Two-sample test with Laplace distributions
Two-sample Wilcoxon test comparing Laplace distributions with different
central tendencies.
library(extraDistr)
parent1 <- function(n, d) extraDistr::rlaplace(n, mu=d, sigma=sqrt(1/2))
parent2 <- function(n, d) extraDistr::rlaplace(n, sigma=sqrt(1/2))
# properties of sampled distributions
psych::describe(parent1(n=100000, d=0.375))
## vars n mean sd median trimmed mad min max range skew kurtosis se
## X1 1 1e+05 0.38 1 0.38 0.38 0.73 -8.65 6.85 15.5 -0.04 2.83 0
psych::describe(parent1(n=100000, d=0))
## vars n mean sd median trimmed mad min max range skew kurtosis se
## X1 1 1e+05 0.01 1 0 0.01 0.73 -8.44 7.65 16.09 0.04 3.13 0
nr <- 134/67
p_wilcox.test(n=67, n2_n1=nr, d=0.375, parent1=parent1, parent2=parent2) |>
Spower()
##
## Execution time (H:M:S): 00:00:10
## Design conditions:
##
## # A tibble: 1 × 4
## n d sig.level power
## <dbl> <dbl> <dbl> <lgl>
## 1 67 0.375 0.05 NA
##
## Estimate of power: 0.843
## 95% Confidence Interval: [0.836, 0.850]
Unlike before with the Laplace distribution, G*power 3.1 seems to agree
with Spower, where a power of .847 is reported.

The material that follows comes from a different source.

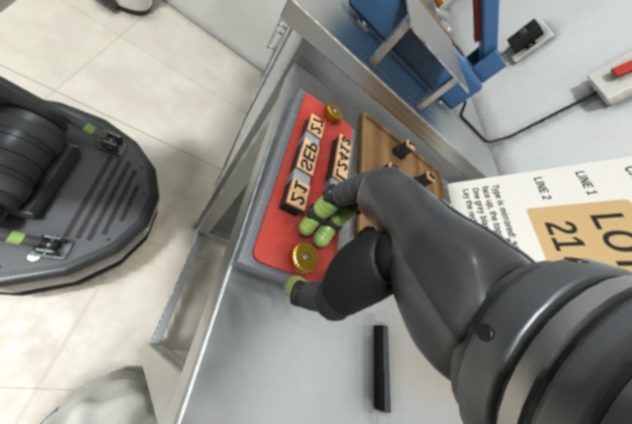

This seems to raise questions about the consistency of the results.
Example 23.3: Paired-samples test with Laplace distributions
Finally, paired-samples approach using Wilcoxon test with \(N=10\).

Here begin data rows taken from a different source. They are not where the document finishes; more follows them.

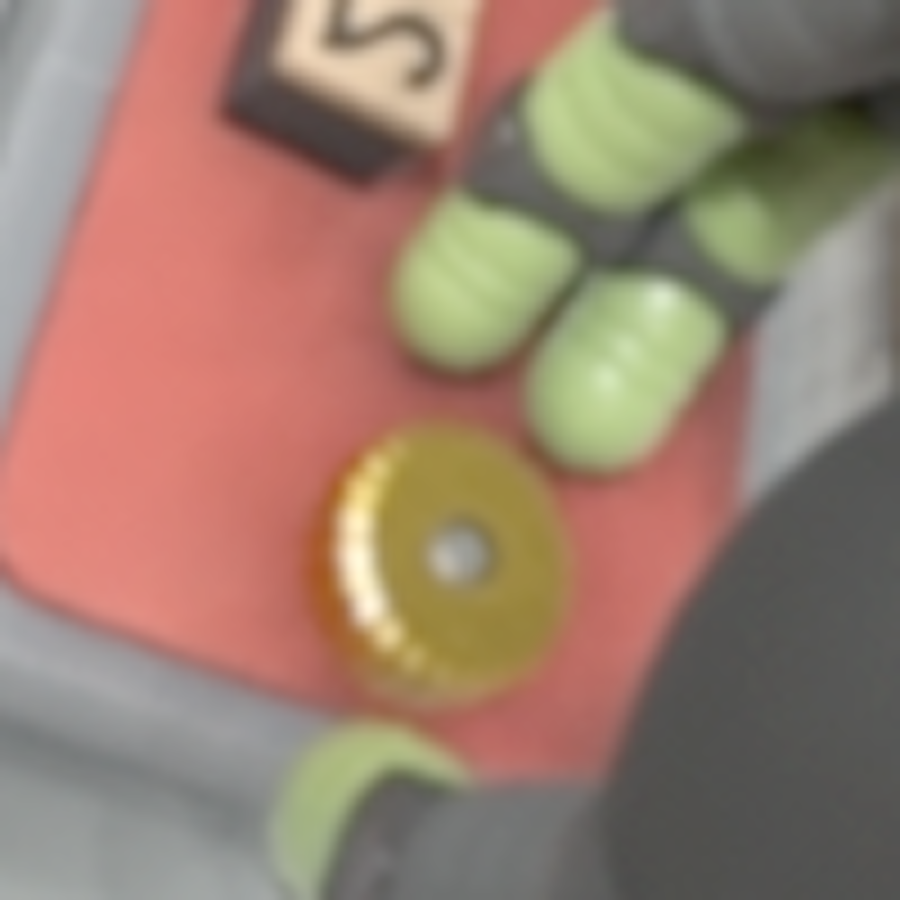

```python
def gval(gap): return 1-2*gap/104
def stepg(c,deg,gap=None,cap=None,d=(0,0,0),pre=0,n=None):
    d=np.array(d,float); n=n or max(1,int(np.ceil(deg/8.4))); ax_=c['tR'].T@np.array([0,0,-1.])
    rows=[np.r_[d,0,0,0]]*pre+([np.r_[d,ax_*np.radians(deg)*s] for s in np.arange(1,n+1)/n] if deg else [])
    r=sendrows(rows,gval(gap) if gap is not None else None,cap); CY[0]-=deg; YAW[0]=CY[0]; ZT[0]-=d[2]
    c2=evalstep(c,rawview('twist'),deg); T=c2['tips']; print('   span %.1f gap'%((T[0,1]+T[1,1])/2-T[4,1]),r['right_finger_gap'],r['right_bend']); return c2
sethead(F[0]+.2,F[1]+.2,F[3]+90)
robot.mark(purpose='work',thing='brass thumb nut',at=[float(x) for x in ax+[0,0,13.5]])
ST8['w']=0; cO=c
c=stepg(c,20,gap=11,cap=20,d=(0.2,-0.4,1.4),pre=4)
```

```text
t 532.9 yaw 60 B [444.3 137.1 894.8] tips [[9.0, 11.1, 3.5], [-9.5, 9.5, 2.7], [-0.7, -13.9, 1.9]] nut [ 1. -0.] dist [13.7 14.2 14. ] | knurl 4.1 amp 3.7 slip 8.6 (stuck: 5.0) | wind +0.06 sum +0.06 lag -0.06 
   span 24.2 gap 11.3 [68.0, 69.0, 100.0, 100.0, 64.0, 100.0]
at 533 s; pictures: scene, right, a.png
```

parent1 <- function(n, d) extraDistr::rlaplace(n, mu=d, sigma=sqrt(1/2))
parent2 <- function(n, d) extraDistr::rlaplace(n, sigma=sqrt(1/2))
psych::describe(parent1(n=100000, d=1.13842))
## vars n mean sd median trimmed mad min max range skew kurtosis se
## X1 1 1e+05 1.14 1 1.14 1.14 0.72 -6.68 9.92 16.6 0.02 3.02 0
psych::describe(parent1(n=100000, d=0))
## vars n mean sd median trimmed mad min max range skew kurtosis se
## X1 1 1e+05 0 1 0 0 0.73 -8.64 6.81 15.45 -0.04 3 0
p_wilcox.test(n=10*2, d=1.13842, type = 'paired',
parent1=parent1, parent2=parent2) |> Spower()
##
## Execution time (H:M:S): 00:00:04
## Design conditions:
##
## # A tibble: 1 × 5
## n d type sig.level power
## <dbl> <dbl> <chr> <dbl> <lgl>
## 1 20 1.1384 paired 0.05 NA
##
## Estimate of power: 0.932
## 95% Confidence Interval: [0.927, 0.937]
Again, the simulation approach and G*power 3.1 differ in their outputs,
where in G*power 3.1 the reported power is 0.853.